Grisaille blinked at her. He felt rather as if he’d missed a page in the script – namely the bit where these weird and apparently friendly and affectionate people without question took him in, when all he’d ever done for them was imprison one and act as occasional guide and general source of irritation for several others.
“You don’t have to,” Greta said, apparently mistaking his silence for something other than surprise. “I mean, it’s entirely up to you, whatever you end up doing, but I do suggest you give the vampire-coven-lieutenant gig a rest for a couple of decades. It’s not a good look on you. Doesn’t do you any favors.”
He laughed without meaning to, and she had to steady his hand around the glass while he got his breathing back under control: that had hurt, hurt like being struck all over again with something pointy. Greta was looking somewhat contrite.
“Anyway,” she said. “You don’t have to decide now. Finish that, and get some more sleep. You’re safe here, I can promise that.”
“What about – the others,” he said, breathless.
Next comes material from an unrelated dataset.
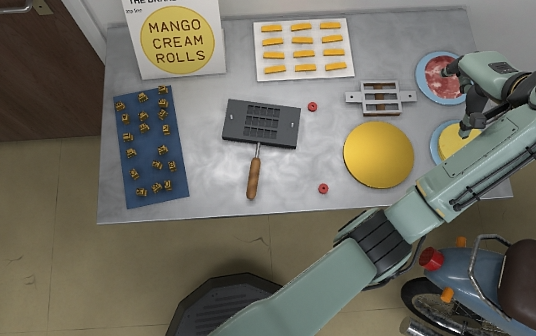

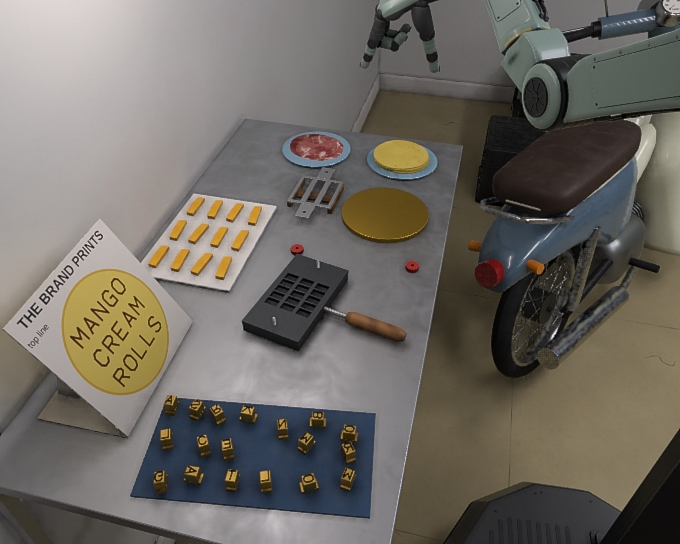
“Varney’s arm is a mess, he’ll be in a sling for another week or so, and Ruthven has managed somehow to evade damage to his pretty face but he’s banged up as well. St. Germain’s in better shape. And Emily’s all right, even if she’s having trouble adjusting to the diurnal cycle.”
“She’s here?”
“Oh yes. We got you both out, at the end of it all. She’s under Ruthven and Varney’s protection, which is practically the best possible situation for a kid in her position; they’ll make sure she gets whatever help she needs, and they can tell her how to be a vampire in a more sustainable and less self-destructive sort of way.”
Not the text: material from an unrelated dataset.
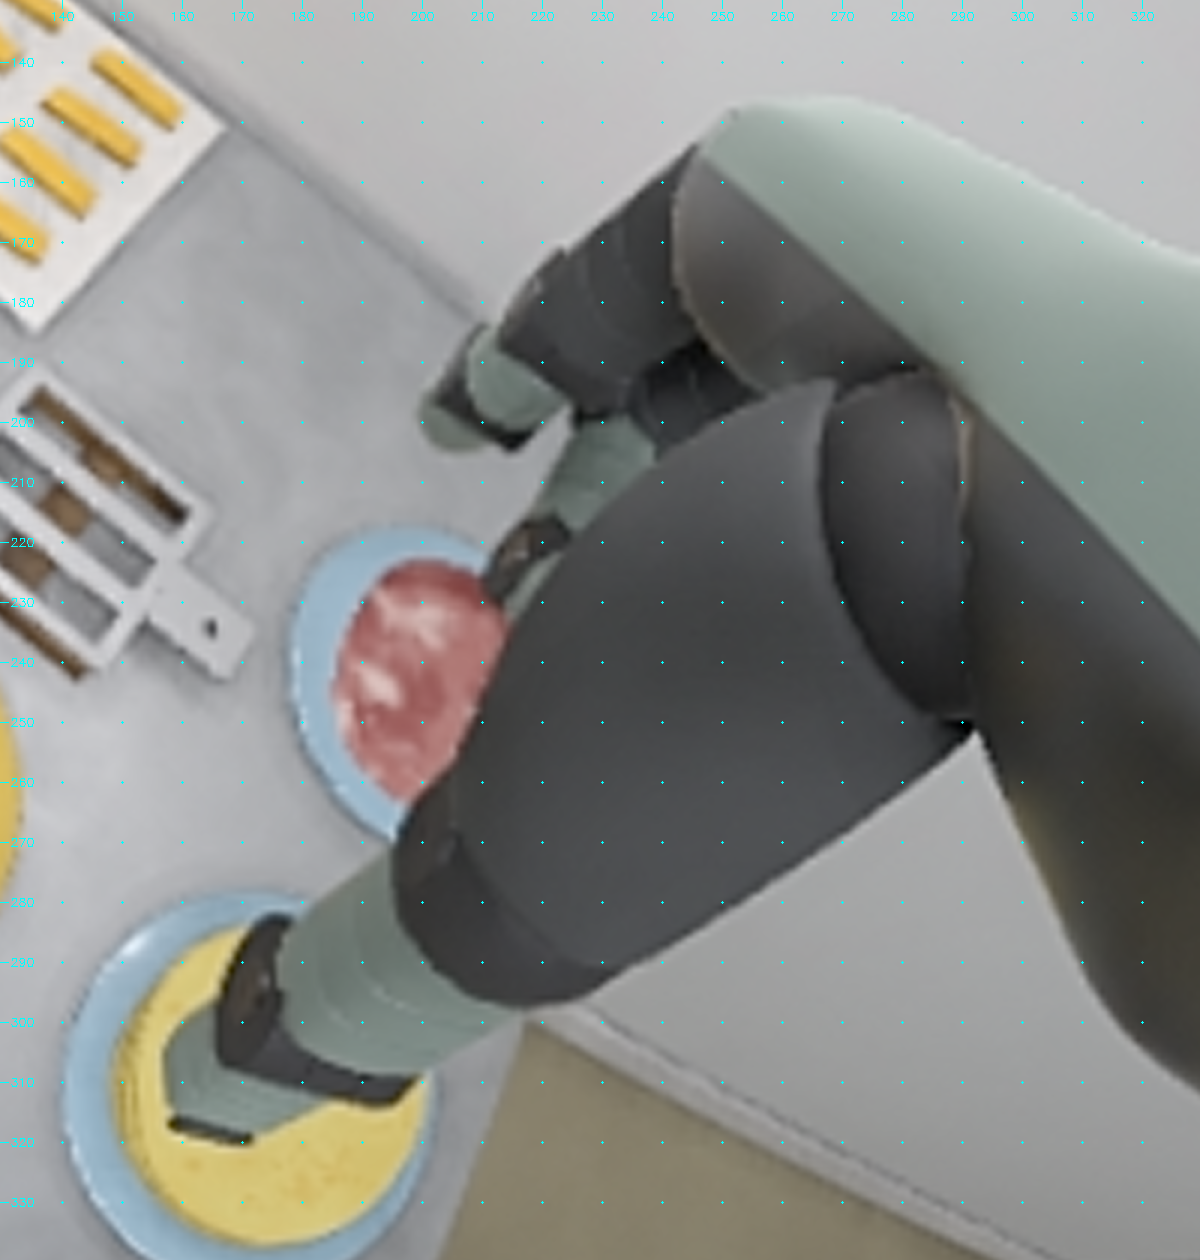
He nodded, subsiding. Thought about Corvin at the beginning of all this, standing at the Opera balcony looking down at Ruthven and Greta moving through the crowd. Thought about himself, sidling up to his leader, looking down as well. Thought about how much he’d wanted, even then, before all of this, to have someone else in charge.
I can see why you want to pull his head off, he had said. It’s a nice head.
Grisaille was glad, in a forceful if formless sort of way, that Corvin hadn’t succeeded in that particular task.
Greta took the glass back, and reached down to rest a hand gently against his foreh
ead. “Good,” she said, “you’re making excellent progress, I’m very pleased. Does it hurt any less?”
He realized that it did. The pain was still there, but it had been blunted, overlaid with some kind of insulating factor, or perhaps he simply didn’t care about it quite so much. “Yes,” he said, and was rewarded with a bright and genuine smile.
“I had hoped for that. Get some rest, Grisaille. Today —”
“Is the first day of the rest of my unlife?” he drawled, raising an eyebrow. She nodded, mock-solemn.
“You are not a number,” she informed him, “you are a free man.”
“You know, I cannot believe you missed the opportunity to tell me I was in the Village when I woke up,” said Grisaille, but he was smiling helplessly. It had been a small but pleasant surprise to find that his prisoner had a sense of humor, back in the tunnels under the city.
“To be honest,” said Greta, rueful, “neither can I.”